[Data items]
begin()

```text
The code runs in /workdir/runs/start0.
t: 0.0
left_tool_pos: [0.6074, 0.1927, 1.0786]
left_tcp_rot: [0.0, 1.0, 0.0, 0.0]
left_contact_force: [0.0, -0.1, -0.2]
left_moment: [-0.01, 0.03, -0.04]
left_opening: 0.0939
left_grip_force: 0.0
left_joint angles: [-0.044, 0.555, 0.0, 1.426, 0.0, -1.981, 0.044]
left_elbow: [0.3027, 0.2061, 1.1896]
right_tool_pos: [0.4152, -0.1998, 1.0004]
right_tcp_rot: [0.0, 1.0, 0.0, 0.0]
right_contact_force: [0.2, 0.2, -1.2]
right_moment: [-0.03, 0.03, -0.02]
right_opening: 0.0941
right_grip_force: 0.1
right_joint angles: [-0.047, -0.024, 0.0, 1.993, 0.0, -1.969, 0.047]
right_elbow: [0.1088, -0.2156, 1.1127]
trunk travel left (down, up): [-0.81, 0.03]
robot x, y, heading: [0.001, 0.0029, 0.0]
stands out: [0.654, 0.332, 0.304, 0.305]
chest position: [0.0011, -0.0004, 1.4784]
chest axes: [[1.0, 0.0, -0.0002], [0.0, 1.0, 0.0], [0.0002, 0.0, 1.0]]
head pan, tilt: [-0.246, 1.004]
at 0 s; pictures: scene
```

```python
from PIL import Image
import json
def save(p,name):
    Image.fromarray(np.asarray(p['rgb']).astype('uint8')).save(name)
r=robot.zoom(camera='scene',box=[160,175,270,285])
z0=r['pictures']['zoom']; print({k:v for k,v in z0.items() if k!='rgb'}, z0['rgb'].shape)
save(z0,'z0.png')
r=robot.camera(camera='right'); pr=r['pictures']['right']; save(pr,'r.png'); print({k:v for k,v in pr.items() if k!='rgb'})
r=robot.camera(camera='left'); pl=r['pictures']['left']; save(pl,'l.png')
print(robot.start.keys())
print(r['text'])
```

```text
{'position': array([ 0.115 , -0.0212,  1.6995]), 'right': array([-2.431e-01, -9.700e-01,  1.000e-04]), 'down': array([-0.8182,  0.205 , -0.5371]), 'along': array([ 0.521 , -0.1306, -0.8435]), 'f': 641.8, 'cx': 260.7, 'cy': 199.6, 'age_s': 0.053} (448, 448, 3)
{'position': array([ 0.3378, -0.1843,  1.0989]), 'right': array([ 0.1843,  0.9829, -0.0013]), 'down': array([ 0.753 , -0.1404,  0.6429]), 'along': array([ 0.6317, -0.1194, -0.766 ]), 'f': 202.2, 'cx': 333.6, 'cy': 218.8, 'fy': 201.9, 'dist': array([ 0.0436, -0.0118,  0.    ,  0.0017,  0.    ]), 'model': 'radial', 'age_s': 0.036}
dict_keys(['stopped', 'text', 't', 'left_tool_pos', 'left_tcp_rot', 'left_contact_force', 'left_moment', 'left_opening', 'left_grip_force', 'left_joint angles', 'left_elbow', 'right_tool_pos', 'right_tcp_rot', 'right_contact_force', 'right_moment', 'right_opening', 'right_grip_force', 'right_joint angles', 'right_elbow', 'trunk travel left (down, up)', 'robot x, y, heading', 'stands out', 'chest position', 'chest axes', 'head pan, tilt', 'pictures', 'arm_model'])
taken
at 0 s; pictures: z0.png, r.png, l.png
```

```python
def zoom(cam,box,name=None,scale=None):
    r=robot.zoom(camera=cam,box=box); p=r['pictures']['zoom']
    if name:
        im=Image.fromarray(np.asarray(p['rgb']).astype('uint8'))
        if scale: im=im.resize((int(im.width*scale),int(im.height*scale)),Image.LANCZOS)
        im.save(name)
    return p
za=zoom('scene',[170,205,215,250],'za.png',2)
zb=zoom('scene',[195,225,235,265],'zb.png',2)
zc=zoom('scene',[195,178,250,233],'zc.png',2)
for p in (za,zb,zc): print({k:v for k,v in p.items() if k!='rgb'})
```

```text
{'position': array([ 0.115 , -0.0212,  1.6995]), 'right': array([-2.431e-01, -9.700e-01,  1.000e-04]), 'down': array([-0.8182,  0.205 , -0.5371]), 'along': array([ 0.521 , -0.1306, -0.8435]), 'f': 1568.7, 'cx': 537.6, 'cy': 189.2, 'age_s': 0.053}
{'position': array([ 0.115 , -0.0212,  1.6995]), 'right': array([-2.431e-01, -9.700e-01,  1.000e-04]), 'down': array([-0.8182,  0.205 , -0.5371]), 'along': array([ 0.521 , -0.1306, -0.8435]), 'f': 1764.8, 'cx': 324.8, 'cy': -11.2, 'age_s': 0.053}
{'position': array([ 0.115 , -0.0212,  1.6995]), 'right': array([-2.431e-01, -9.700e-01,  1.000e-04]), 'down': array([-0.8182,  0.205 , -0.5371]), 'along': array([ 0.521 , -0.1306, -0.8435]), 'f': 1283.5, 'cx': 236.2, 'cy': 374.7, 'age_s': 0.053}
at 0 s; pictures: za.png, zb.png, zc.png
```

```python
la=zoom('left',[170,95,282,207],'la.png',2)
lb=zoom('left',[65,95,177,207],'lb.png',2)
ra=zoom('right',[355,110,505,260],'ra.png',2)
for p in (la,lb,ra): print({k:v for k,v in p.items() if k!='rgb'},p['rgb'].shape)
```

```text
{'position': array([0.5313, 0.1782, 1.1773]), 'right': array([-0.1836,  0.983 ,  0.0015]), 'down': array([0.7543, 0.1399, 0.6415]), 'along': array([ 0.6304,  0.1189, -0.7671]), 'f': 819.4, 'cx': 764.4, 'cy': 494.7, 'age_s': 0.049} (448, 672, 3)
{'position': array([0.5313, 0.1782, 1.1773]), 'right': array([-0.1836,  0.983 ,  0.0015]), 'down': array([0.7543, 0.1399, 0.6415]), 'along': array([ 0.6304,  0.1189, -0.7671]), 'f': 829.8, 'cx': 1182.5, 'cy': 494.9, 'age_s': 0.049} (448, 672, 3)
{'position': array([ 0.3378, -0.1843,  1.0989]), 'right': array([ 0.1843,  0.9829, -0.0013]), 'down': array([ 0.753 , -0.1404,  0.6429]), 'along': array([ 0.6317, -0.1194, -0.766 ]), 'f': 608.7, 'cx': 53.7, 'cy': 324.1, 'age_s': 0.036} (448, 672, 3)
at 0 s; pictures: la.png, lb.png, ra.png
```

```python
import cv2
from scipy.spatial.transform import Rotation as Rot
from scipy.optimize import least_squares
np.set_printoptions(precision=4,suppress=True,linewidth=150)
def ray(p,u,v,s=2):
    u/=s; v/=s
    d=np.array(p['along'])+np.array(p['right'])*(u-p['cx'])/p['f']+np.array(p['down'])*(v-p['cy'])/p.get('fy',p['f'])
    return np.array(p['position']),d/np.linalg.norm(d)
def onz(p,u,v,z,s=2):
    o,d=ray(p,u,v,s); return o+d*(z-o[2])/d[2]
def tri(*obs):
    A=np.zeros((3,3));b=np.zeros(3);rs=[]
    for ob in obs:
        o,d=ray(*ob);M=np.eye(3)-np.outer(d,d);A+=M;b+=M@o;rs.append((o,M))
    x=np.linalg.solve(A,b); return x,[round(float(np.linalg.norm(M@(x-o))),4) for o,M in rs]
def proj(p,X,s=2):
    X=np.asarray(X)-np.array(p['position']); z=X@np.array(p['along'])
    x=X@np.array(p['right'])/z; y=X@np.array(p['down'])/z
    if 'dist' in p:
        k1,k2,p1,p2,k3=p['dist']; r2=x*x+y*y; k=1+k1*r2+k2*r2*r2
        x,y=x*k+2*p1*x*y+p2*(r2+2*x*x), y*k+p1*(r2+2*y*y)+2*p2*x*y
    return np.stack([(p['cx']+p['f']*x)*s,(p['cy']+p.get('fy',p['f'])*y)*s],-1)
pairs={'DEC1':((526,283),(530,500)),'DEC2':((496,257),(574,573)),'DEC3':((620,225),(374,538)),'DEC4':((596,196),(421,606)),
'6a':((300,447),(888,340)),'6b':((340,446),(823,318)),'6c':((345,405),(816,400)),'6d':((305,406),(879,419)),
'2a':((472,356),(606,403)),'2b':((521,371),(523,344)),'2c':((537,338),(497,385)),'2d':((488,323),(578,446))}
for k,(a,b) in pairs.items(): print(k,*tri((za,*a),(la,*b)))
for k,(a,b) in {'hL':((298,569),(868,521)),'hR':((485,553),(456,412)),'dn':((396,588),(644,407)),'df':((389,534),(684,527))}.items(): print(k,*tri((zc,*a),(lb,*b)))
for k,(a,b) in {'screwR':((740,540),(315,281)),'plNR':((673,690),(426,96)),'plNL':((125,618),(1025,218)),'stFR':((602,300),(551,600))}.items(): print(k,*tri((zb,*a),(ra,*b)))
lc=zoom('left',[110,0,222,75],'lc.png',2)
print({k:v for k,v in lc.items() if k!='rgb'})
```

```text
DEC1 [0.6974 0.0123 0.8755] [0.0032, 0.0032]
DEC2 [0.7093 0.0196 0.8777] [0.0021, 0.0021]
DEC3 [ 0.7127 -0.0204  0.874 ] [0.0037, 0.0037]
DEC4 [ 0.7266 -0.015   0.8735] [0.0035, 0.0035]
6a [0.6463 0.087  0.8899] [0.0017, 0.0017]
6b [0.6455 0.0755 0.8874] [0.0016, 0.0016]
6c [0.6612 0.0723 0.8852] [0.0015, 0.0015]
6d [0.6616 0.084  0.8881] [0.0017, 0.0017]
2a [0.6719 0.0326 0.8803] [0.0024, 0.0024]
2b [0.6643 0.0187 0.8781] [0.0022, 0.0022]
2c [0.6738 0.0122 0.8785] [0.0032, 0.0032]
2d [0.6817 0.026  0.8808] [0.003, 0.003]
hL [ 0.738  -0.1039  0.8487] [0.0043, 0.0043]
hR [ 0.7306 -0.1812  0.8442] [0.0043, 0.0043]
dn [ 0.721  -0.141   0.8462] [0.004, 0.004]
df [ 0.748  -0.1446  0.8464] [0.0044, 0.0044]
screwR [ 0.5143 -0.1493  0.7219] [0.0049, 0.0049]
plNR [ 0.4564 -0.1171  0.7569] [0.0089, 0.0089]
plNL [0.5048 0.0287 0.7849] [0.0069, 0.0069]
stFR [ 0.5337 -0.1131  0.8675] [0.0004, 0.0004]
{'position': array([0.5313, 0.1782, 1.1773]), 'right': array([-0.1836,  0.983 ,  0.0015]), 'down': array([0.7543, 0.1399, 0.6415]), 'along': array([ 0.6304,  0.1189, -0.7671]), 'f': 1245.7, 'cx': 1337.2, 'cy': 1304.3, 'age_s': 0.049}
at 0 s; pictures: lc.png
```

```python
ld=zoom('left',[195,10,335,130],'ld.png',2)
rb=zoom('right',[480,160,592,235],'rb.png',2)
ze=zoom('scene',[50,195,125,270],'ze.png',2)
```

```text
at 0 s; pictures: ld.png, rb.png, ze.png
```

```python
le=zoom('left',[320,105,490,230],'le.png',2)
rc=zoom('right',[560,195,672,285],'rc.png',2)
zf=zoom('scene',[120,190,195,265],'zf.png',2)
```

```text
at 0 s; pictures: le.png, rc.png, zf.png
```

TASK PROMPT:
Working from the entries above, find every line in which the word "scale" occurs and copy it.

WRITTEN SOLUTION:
def zoom(cam,box,name=None,scale=None):
        if scale: im=im.resize((int(im.width*scale),int(im.height*scale)),Image.LANCZOS)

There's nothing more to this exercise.